Management of Cardiac Arrest Recommendations

Class I
"1 After establishing the presence of definite, suspected, or impending cardiac arrest, the first priority should be activation of a response team capable of identifying the specific mechanism and carrying out prompt intervention. (Level of Evidence: B) "
"2 Cardiopulmonary resuscitation (CPR) should be implemented immediately after contacting a response team. (Level of Evidence: A) "
"3 In an out-of-hospital setting, if an AED is available, it should be applied immediately and shock therapy administered according to the algorithms contained in the documents on CPR (334,335) developed by the AHA in association with the International Liaison Committee on Resuscitation (ILCOR) and/or the European Resuscitation Council (ERC). (Level of Evidence: C) "

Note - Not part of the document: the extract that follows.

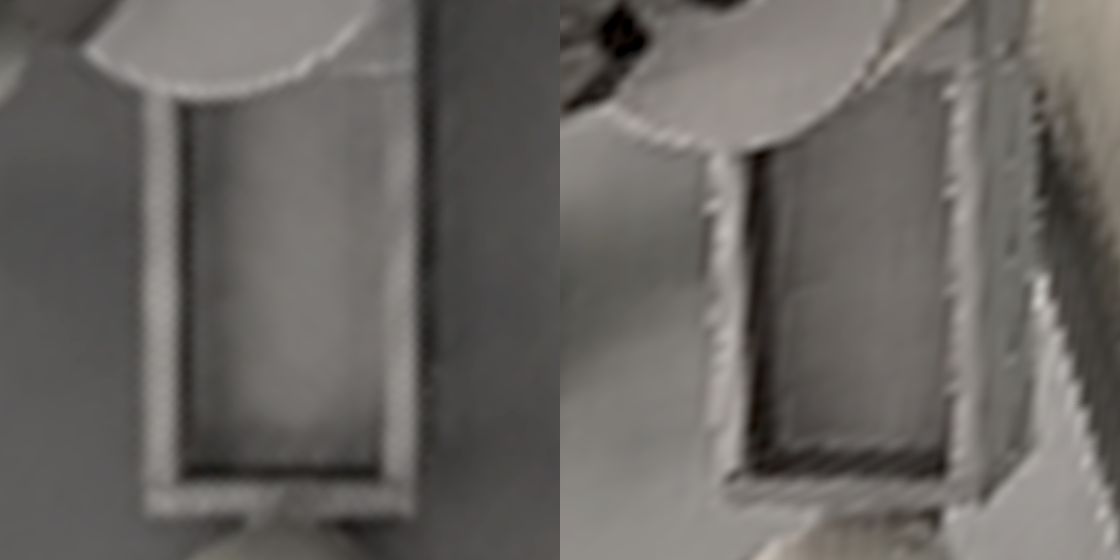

"4 For victims with ventricular tachyarrhythmic mechanisms of cardiac arrest, when recurrences occur after a maximally defibrillating shock (generally 360 J for monophasic defibrillators), intravenous amiodarone should be the preferred antiarrhythmic drug for attempting a stable rhythm after further defibrillations. (Level of Evidence: B) "
"5 For recurrent ventricular tachyarrhythmias or nontachyarrhythmic mechanisms of cardiac arrest, it is recommended to follow the algorithms contained in the documents on CPR (334,335) developed by the AHA in association with ILCOR and/or the ERC. (Level of Evidence: C) "

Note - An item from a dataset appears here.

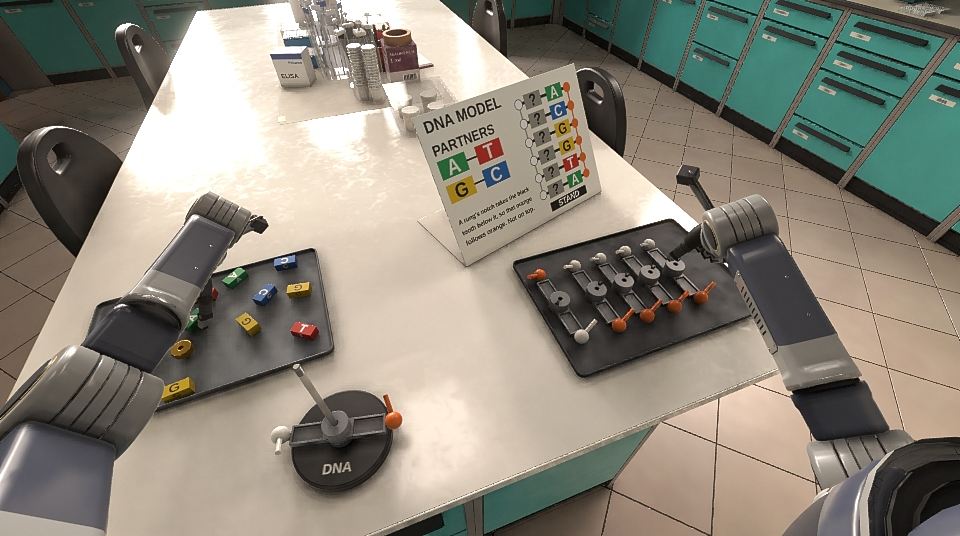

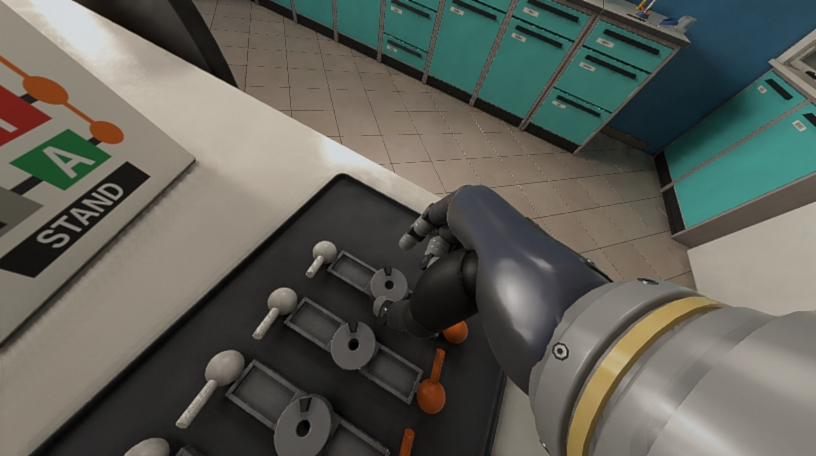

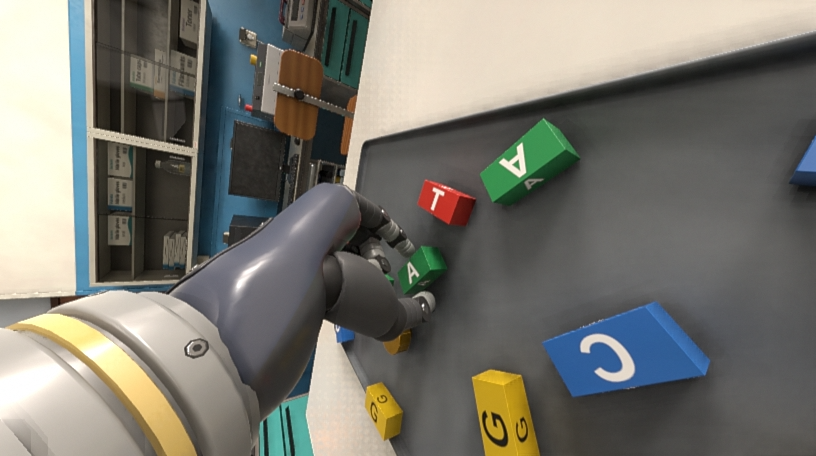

"6 Reversible causes and factors contributing to cardiac arrest should be managed during advanced life support, including management of hypoxia, electrolyte disturbances, mechanical factors, and volume depletion. (Level of Evidence: C) "
Class IIa
"1 For response times greater than or equal to 5 min, a brief (less than 90 to 180 s) period of CPR is reasonable prior to attempting defibrillation. (Level of Evidence: B)"
Class IIb
"1 A single precordial thump may be considered by health care professional providers when responding to a witnessed cardiac arrest. (Level of Evidence: C)"


References

  1. Zipes DP, Camm AJ, Borggrefe M, Buxton AE, Chaitman B, Fromer M; et al. (2006). "ACC/AHA/ESC 2006 Guidelines for Management of Patients With Ventricular Arrhythmias and the Prevention of Sudden Cardiac Death: a report of the American College of Cardiology/American Heart Association Task Force and the European Society of Cardiology Committee for Practice Guidelines (writing committee to develop Guidelines for Management of Patients With Ventricular Arrhythmias and the Prevention of Sudden Cardiac Death): developed in collaboration with the European Heart Rhythm Association and the Heart Rhythm Society". Circulation. 114 (10): e385–484. doi:10.1161/CIRCULATIONAHA.106.178233. PMID 16935995.